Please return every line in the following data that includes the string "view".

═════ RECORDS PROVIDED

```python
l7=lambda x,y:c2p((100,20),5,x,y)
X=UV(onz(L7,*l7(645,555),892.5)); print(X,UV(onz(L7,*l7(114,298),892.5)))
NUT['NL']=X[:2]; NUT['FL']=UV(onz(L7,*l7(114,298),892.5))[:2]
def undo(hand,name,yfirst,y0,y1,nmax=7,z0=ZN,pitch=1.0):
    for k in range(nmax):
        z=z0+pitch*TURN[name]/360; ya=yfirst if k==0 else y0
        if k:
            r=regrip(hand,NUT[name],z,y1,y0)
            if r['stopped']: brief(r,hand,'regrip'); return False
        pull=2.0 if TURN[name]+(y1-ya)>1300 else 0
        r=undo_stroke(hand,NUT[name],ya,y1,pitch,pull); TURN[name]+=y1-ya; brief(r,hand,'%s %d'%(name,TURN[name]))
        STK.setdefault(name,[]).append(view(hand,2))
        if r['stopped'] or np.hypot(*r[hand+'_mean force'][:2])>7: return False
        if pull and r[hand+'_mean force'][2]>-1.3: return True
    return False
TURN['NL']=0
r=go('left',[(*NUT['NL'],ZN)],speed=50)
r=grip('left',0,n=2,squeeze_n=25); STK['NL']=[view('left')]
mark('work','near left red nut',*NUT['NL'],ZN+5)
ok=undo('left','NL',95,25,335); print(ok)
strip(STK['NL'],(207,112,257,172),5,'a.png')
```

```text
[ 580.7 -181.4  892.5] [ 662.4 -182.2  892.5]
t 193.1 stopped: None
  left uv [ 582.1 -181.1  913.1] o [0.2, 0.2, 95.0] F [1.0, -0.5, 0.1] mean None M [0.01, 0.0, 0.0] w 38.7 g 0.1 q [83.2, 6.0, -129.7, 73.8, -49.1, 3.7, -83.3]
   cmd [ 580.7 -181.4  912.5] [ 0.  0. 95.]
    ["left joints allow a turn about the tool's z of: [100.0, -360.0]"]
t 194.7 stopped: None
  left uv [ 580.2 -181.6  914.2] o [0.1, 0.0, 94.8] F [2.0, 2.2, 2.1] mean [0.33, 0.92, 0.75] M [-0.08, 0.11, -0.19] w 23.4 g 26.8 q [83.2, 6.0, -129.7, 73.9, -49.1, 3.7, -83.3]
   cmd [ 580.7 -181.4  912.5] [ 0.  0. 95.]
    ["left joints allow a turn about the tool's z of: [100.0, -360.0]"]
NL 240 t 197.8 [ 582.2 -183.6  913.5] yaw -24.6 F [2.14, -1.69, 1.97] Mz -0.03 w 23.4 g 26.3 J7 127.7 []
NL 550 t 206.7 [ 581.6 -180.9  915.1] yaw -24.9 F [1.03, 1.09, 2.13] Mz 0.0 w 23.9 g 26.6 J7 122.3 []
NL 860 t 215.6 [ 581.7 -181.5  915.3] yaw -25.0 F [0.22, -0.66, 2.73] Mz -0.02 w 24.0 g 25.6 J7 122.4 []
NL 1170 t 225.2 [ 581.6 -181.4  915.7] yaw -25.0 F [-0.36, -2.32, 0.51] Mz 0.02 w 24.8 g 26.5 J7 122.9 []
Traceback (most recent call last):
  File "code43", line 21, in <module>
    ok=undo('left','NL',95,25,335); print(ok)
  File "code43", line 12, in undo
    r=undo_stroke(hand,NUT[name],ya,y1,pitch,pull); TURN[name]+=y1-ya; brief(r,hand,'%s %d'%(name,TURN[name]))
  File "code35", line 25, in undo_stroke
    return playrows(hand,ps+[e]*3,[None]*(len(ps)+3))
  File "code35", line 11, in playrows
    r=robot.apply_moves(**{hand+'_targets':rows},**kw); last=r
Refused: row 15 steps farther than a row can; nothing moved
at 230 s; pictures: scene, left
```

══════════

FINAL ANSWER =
        STK.setdefault(name,[]).append(view(hand,2))
r=grip('left',0,n=2,squeeze_n=25); STK['NL']=[view('left')]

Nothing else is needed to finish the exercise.